Monday, October 15, 2007
Peter S. Beagle Wins Small Press Award!
The first-ever WSFA Small Press Award winner was announced Saturday at Capclave, in Rockville, Maryland, just outside Washington, D.C. (The Washington Science Fiction Association runs Capclave, which replaced Disclave, one of the older and better American regional conventions, after an incident in 1997 involving the sprinkler system and a New York City cop who was into bondage. It’s a long story.) The winning story was “El Regalo” by Peter S. Beagle, from his Tachyon collection The Line Between.
Accepting the award for Peter Beagle was . . . me.
You can imagine how delighted I was. Peter S. Beagle is an important figure in modern fantasy and a personal hero of mine. I was a teenager when I discovered The Last Unicorn and A Fine and Private Place, and realized that major fantasy work was being written by somebody who was still alive. (Okay, Tolkien was still alive back then too. But even then we all knew we were going to have to wait until he was dead for his next book.) And of course I thought: If he can do it, then why not me? It was a major goad to my ambitions.
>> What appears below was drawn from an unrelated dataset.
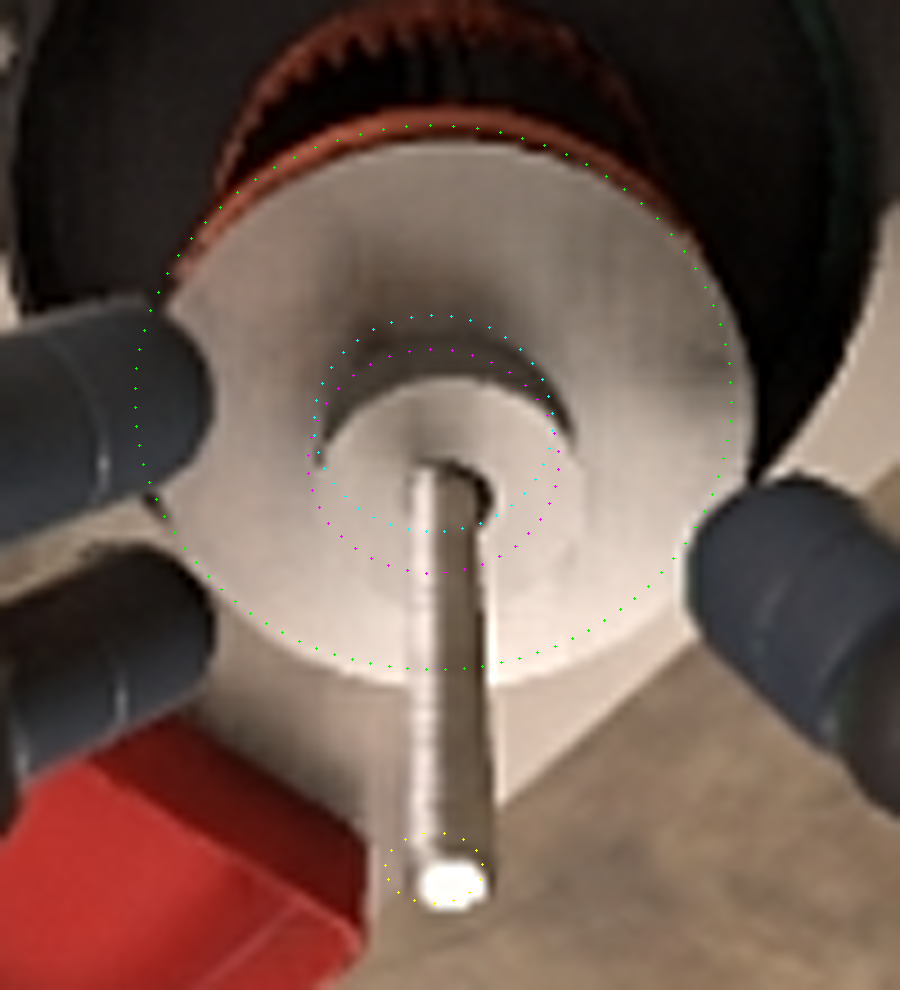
Here’s the speech I was given to read:
My notion of a literary award generally involves first-class flights, lavish financial compensations, incredibly costly dinners, and four-star hotel accommodations complete with hot and cold-running groupies. The way I look at it, if it's good enough for Harlan, it's good enough for me. But I gladly make an exception in this case, because (and I know this is a cliche), far more than the mighty international conglomerate, it is the small press, the minuscule press, that remains, and will surely remain, the life force behind what we here create.
The saying, Freedom of the press belongs to the person who owns one, is perfectly true; there is a reason that - even in the age of the Internet - dictatorships, juntas and fascist mobs still physically destroy every printing facility they can reach. In the end, as I'm happy to say, and as every jefe maximo knows, literature and literacy itself are always the enemy. And yet, somehow - call it samizdat, or anything else you like - the small press survives; the smudgy mimeograph, the battered copier, always rises again from the bloody shambles. Always, at whatever cost. Always.
Therefore I am grateful for this award, and will treasure it for everything it represents. Later for the Pulitzer, or the National Book Award. This will do me fine.
The audience, I should note, laughed at all the right places and none of the wrong ones, and gave the great man a thunderous standing ovation at the end.